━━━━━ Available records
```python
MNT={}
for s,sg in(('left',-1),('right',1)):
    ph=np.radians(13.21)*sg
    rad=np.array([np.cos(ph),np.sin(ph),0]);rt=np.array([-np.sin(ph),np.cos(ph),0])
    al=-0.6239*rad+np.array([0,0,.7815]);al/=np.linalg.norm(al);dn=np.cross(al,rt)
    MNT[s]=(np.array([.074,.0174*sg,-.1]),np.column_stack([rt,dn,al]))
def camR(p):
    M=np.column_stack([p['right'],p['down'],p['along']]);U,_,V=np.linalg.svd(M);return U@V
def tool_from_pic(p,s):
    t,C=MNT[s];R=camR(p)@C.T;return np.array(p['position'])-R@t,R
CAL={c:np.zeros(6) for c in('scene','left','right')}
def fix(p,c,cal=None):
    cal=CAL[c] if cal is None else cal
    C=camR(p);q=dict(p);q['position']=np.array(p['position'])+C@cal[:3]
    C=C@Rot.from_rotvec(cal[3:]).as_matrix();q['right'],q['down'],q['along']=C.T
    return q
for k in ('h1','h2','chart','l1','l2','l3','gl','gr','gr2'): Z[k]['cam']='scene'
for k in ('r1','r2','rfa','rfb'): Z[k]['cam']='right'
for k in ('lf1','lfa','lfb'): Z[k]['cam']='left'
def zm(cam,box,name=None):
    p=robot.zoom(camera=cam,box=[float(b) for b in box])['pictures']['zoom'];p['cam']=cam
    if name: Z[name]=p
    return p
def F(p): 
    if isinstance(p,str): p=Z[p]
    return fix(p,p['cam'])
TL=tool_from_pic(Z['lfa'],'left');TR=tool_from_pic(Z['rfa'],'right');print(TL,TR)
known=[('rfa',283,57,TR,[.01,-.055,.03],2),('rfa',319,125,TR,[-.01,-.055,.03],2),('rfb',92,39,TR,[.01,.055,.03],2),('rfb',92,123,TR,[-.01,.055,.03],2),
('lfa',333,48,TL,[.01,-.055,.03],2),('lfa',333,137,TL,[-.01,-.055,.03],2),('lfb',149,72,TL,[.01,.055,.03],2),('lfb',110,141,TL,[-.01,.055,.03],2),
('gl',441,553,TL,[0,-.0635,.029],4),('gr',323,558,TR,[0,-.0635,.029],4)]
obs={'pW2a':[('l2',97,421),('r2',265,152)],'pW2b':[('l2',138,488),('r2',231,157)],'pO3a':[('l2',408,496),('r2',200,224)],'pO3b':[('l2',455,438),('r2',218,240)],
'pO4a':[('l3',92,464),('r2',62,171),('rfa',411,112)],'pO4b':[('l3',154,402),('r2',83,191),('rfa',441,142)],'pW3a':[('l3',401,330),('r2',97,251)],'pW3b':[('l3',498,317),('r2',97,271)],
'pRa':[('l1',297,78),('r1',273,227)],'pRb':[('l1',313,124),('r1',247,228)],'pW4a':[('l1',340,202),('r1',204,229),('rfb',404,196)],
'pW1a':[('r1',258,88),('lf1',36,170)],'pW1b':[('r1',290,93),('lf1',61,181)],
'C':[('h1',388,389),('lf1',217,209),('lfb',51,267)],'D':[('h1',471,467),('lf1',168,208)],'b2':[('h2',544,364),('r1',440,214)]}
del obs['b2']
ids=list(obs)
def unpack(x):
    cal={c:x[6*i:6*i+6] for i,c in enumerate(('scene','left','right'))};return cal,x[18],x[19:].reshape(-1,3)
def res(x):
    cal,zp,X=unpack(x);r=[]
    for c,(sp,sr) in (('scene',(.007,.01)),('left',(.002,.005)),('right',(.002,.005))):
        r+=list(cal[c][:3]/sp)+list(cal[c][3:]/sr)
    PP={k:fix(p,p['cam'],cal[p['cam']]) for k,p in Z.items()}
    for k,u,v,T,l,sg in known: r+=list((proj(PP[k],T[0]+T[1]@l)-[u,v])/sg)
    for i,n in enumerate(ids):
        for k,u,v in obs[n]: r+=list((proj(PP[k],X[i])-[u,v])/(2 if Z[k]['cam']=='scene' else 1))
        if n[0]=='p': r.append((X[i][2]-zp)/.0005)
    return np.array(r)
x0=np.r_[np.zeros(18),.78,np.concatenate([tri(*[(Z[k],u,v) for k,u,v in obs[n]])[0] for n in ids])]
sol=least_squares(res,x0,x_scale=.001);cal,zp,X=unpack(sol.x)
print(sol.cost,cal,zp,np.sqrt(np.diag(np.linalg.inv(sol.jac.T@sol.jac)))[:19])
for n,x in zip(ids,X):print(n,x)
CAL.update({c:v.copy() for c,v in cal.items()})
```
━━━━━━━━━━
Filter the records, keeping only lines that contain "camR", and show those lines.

def camR(p):
    t,C=MNT[s];R=camR(p)@C.T;return np.array(p['position'])-R@t,R
    C=camR(p);q=dict(p);q['position']=np.array(p['position'])+C@cal[:3]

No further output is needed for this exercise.